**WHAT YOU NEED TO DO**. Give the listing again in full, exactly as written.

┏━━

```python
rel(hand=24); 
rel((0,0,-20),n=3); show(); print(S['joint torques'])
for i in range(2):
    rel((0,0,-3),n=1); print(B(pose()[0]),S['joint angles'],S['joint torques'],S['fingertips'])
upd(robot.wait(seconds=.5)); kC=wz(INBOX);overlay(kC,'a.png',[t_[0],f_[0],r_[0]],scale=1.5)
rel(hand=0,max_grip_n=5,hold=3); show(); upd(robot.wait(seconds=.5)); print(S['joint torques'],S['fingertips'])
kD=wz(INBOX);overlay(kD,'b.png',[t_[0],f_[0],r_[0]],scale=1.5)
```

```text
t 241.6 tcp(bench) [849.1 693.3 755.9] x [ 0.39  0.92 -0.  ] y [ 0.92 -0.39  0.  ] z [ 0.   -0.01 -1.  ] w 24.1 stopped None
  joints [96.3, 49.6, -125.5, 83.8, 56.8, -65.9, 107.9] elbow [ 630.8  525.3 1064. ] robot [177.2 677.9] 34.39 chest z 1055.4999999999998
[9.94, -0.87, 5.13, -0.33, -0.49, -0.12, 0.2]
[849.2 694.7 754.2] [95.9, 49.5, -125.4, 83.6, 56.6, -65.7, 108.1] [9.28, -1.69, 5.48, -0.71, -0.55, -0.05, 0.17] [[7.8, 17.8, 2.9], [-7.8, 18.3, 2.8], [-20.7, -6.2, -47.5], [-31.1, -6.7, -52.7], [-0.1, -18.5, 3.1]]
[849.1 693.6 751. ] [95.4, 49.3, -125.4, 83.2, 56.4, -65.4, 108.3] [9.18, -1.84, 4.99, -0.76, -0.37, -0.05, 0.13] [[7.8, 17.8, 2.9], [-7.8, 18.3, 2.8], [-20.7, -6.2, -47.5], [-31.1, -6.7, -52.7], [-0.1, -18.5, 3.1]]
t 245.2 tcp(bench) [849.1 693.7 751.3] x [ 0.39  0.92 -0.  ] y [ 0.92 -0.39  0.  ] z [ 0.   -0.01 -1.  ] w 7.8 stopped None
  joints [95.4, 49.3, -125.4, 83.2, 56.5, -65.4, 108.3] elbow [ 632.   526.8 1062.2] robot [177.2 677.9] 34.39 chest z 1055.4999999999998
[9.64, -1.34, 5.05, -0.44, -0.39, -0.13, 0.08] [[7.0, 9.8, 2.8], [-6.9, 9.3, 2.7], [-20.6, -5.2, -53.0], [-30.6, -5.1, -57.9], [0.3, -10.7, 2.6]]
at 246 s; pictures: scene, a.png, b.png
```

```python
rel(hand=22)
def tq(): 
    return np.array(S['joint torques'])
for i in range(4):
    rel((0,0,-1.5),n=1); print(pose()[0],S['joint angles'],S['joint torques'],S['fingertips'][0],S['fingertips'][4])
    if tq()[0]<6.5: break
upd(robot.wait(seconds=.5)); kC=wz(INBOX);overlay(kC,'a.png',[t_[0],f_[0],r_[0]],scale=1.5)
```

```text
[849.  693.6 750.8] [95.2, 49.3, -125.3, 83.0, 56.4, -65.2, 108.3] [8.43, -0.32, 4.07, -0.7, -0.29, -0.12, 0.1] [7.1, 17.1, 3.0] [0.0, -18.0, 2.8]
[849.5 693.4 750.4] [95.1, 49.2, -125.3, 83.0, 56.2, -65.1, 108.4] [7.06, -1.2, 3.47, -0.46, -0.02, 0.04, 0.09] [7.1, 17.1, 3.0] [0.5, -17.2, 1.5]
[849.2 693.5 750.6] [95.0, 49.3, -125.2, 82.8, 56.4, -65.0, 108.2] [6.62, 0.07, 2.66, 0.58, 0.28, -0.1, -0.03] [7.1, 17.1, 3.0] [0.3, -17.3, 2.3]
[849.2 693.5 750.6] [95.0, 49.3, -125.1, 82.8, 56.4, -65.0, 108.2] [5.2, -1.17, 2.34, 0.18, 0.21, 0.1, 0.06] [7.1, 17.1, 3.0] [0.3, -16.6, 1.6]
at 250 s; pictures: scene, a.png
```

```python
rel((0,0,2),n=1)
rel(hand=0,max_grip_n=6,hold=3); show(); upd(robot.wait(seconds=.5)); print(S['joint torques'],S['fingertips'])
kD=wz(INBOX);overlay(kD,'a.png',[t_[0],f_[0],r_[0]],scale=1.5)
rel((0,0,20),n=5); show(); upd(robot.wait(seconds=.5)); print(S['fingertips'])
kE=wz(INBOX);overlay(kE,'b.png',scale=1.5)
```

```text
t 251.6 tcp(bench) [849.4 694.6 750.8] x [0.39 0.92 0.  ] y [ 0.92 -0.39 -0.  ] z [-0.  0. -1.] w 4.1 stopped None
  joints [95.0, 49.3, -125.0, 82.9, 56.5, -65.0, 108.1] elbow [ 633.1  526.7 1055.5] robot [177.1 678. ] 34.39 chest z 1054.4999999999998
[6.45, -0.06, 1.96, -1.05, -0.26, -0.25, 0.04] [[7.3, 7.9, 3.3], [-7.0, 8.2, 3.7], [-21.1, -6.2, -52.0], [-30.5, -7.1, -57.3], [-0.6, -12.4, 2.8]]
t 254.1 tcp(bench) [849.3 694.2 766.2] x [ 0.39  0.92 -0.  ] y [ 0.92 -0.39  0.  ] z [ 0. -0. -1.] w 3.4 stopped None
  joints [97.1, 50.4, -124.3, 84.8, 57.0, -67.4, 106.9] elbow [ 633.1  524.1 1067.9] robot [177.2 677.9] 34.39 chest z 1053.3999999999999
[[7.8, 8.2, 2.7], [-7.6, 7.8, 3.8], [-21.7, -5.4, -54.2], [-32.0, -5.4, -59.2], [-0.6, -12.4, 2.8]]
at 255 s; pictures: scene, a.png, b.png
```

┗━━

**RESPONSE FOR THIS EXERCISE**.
```python
rel(hand=24); 
rel((0,0,-20),n=3); show(); print(S['joint torques'])
for i in range(2):
    rel((0,0,-3),n=1); print(B(pose()[0]),S['joint angles'],S['joint torques'],S['fingertips'])
upd(robot.wait(seconds=.5)); kC=wz(INBOX);overlay(kC,'a.png',[t_[0],f_[0],r_[0]],scale=1.5)
rel(hand=0,max_grip_n=5,hold=3); show(); upd(robot.wait(seconds=.5)); print(S['joint torques'],S['fingertips'])
kD=wz(INBOX);overlay(kD,'b.png',[t_[0],f_[0],r_[0]],scale=1.5)
```

```text
t 241.6 tcp(bench) [849.1 693.3 755.9] x [ 0.39  0.92 -0.  ] y [ 0.92 -0.39  0.  ] z [ 0.   -0.01 -1.  ] w 24.1 stopped None
  joints [96.3, 49.6, -125.5, 83.8, 56.8, -65.9, 107.9] elbow [ 630.8  525.3 1064. ] robot [177.2 677.9] 34.39 chest z 1055.4999999999998
[9.94, -0.87, 5.13, -0.33, -0.49, -0.12, 0.2]
[849.2 694.7 754.2] [95.9, 49.5, -125.4, 83.6, 56.6, -65.7, 108.1] [9.28, -1.69, 5.48, -0.71, -0.55, -0.05, 0.17] [[7.8, 17.8, 2.9], [-7.8, 18.3, 2.8], [-20.7, -6.2, -47.5], [-31.1, -6.7, -52.7], [-0.1, -18.5, 3.1]]
[849.1 693.6 751. ] [95.4, 49.3, -125.4, 83.2, 56.4, -65.4, 108.3] [9.18, -1.84, 4.99, -0.76, -0.37, -0.05, 0.13] [[7.8, 17.8, 2.9], [-7.8, 18.3, 2.8], [-20.7, -6.2, -47.5], [-31.1, -6.7, -52.7], [-0.1, -18.5, 3.1]]
t 245.2 tcp(bench) [849.1 693.7 751.3] x [ 0.39  0.92 -0.  ] y [ 0.92 -0.39  0.  ] z [ 0.   -0.01 -1.  ] w 7.8 stopped None
  joints [95.4, 49.3, -125.4, 83.2, 56.5, -65.4, 108.3] elbow [ 632.   526.8 1062.2] robot [177.2 677.9] 34.39 chest z 1055.4999999999998
[9.64, -1.34, 5.05, -0.44, -0.39, -0.13, 0.08] [[7.0, 9.8, 2.8], [-6.9, 9.3, 2.7], [-20.6, -5.2, -53.0], [-30.6, -5.1, -57.9], [0.3, -10.7, 2.6]]
at 246 s; pictures: scene, a.png, b.png
```

```python
rel(hand=22)
def tq(): 
    return np.array(S['joint torques'])
for i in range(4):
    rel((0,0,-1.5),n=1); print(pose()[0],S['joint angles'],S['joint torques'],S['fingertips'][0],S['fingertips'][4])
    if tq()[0]<6.5: break
upd(robot.wait(seconds=.5)); kC=wz(INBOX);overlay(kC,'a.png',[t_[0],f_[0],r_[0]],scale=1.5)
```

```text
[849.  693.6 750.8] [95.2, 49.3, -125.3, 83.0, 56.4, -65.2, 108.3] [8.43, -0.32, 4.07, -0.7, -0.29, -0.12, 0.1] [7.1, 17.1, 3.0] [0.0, -18.0, 2.8]
[849.5 693.4 750.4] [95.1, 49.2, -125.3, 83.0, 56.2, -65.1, 108.4] [7.06, -1.2, 3.47, -0.46, -0.02, 0.04, 0.09] [7.1, 17.1, 3.0] [0.5, -17.2, 1.5]
[849.2 693.5 750.6] [95.0, 49.3, -125.2, 82.8, 56.4, -65.0, 108.2] [6.62, 0.07, 2.66, 0.58, 0.28, -0.1, -0.03] [7.1, 17.1, 3.0] [0.3, -17.3, 2.3]
[849.2 693.5 750.6] [95.0, 49.3, -125.1, 82.8, 56.4, -65.0, 108.2] [5.2, -1.17, 2.34, 0.18, 0.21, 0.1, 0.06] [7.1, 17.1, 3.0] [0.3, -16.6, 1.6]
at 250 s; pictures: scene, a.png
```

```python
rel((0,0,2),n=1)
rel(hand=0,max_grip_n=6,hold=3); show(); upd(robot.wait(seconds=.5)); print(S['joint torques'],S['fingertips'])
kD=wz(INBOX);overlay(kD,'a.png',[t_[0],f_[0],r_[0]],scale=1.5)
rel((0,0,20),n=5); show(); upd(robot.wait(seconds=.5)); print(S['fingertips'])
kE=wz(INBOX);overlay(kE,'b.png',scale=1.5)
```

```text
t 251.6 tcp(bench) [849.4 694.6 750.8] x [0.39 0.92 0.  ] y [ 0.92 -0.39 -0.  ] z [-0.  0. -1.] w 4.1 stopped None
  joints [95.0, 49.3, -125.0, 82.9, 56.5, -65.0, 108.1] elbow [ 633.1  526.7 1055.5] robot [177.1 678. ] 34.39 chest z 1054.4999999999998
[6.45, -0.06, 1.96, -1.05, -0.26, -0.25, 0.04] [[7.3, 7.9, 3.3], [-7.0, 8.2, 3.7], [-21.1, -6.2, -52.0], [-30.5, -7.1, -57.3], [-0.6, -12.4, 2.8]]
t 254.1 tcp(bench) [849.3 694.2 766.2] x [ 0.39  0.92 -0.  ] y [ 0.92 -0.39  0.  ] z [ 0. -0. -1.] w 3.4 stopped None
  joints [97.1, 50.4, -124.3, 84.8, 57.0, -67.4, 106.9] elbow [ 633.1  524.1 1067.9] robot [177.2 677.9] 34.39 chest z 1053.3999999999999
[[7.8, 8.2, 2.7], [-7.6, 7.8, 3.8], [-21.7, -5.4, -54.2], [-32.0, -5.4, -59.2], [-0.6, -12.4, 2.8]]
at 255 s; pictures: scene, a.png, b.png
```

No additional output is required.